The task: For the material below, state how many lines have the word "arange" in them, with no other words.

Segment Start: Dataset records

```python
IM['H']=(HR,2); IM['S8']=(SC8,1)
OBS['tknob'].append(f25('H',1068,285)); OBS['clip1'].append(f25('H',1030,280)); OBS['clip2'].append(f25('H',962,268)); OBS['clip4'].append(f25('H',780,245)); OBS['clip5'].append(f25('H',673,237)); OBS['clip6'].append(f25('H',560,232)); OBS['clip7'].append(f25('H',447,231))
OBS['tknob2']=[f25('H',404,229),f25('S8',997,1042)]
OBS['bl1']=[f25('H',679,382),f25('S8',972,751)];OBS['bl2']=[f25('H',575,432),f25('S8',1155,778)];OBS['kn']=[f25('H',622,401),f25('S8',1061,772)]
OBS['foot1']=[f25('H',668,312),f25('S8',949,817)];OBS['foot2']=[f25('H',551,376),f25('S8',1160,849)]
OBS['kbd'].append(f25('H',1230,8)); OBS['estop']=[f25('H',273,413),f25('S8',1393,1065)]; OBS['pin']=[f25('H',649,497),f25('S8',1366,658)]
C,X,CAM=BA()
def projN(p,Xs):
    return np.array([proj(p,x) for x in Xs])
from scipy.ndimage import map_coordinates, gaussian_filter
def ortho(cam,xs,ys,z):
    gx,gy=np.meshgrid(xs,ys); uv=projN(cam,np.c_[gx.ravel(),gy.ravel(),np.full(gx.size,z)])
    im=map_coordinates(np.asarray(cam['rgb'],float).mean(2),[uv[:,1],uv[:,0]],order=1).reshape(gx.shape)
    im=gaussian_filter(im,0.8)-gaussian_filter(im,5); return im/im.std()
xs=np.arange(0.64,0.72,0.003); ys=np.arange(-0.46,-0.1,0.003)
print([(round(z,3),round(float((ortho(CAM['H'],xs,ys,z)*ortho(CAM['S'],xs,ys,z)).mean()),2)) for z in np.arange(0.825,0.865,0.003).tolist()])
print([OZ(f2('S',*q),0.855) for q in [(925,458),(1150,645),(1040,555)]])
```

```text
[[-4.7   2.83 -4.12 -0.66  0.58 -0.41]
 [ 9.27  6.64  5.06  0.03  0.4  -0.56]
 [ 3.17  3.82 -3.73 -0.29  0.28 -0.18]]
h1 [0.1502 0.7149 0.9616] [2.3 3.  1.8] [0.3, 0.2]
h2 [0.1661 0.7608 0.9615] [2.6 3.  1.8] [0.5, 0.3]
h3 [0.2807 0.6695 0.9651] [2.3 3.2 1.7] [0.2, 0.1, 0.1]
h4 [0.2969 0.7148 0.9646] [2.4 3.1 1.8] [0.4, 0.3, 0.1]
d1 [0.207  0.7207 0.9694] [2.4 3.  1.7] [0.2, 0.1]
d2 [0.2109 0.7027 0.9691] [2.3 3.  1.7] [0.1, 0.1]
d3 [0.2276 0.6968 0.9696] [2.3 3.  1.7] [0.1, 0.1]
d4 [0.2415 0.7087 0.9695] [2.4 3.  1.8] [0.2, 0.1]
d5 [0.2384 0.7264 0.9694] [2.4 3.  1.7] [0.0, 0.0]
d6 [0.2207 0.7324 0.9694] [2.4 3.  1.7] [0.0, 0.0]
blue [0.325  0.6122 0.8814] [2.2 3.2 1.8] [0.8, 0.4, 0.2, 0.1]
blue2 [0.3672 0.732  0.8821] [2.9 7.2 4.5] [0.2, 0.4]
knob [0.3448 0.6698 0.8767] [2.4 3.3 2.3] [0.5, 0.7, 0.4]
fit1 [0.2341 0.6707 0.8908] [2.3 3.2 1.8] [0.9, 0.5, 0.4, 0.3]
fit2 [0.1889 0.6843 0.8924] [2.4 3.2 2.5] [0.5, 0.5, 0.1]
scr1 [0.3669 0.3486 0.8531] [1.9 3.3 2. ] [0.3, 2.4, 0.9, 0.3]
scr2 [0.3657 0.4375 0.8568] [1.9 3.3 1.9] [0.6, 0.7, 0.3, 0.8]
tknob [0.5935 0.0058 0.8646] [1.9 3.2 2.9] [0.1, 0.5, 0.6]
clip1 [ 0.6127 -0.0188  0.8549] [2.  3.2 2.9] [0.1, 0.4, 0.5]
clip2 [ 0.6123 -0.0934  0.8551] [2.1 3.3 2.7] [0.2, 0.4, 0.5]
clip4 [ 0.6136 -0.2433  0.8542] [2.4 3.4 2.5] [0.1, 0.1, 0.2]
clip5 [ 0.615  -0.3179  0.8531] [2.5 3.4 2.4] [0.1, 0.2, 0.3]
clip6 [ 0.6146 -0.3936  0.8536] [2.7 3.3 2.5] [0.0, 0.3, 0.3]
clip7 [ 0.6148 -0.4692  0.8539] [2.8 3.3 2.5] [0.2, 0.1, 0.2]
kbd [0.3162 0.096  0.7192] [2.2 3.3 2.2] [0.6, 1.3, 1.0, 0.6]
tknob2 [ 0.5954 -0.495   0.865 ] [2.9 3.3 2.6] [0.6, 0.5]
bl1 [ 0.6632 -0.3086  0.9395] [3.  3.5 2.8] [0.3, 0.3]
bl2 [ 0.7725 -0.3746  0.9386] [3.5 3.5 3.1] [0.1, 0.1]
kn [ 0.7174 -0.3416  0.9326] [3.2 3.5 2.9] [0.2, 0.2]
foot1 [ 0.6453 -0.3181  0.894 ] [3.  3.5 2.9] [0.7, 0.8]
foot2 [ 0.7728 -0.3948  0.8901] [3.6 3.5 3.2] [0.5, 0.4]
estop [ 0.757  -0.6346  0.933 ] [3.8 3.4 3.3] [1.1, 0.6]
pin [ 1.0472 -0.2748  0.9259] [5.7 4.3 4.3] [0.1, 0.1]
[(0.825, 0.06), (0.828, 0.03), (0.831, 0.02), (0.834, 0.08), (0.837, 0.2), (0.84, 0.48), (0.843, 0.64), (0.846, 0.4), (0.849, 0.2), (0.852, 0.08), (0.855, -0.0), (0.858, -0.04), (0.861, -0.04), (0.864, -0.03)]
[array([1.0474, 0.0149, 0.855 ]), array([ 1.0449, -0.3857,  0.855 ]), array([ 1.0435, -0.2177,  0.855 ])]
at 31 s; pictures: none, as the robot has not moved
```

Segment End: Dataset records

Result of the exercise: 2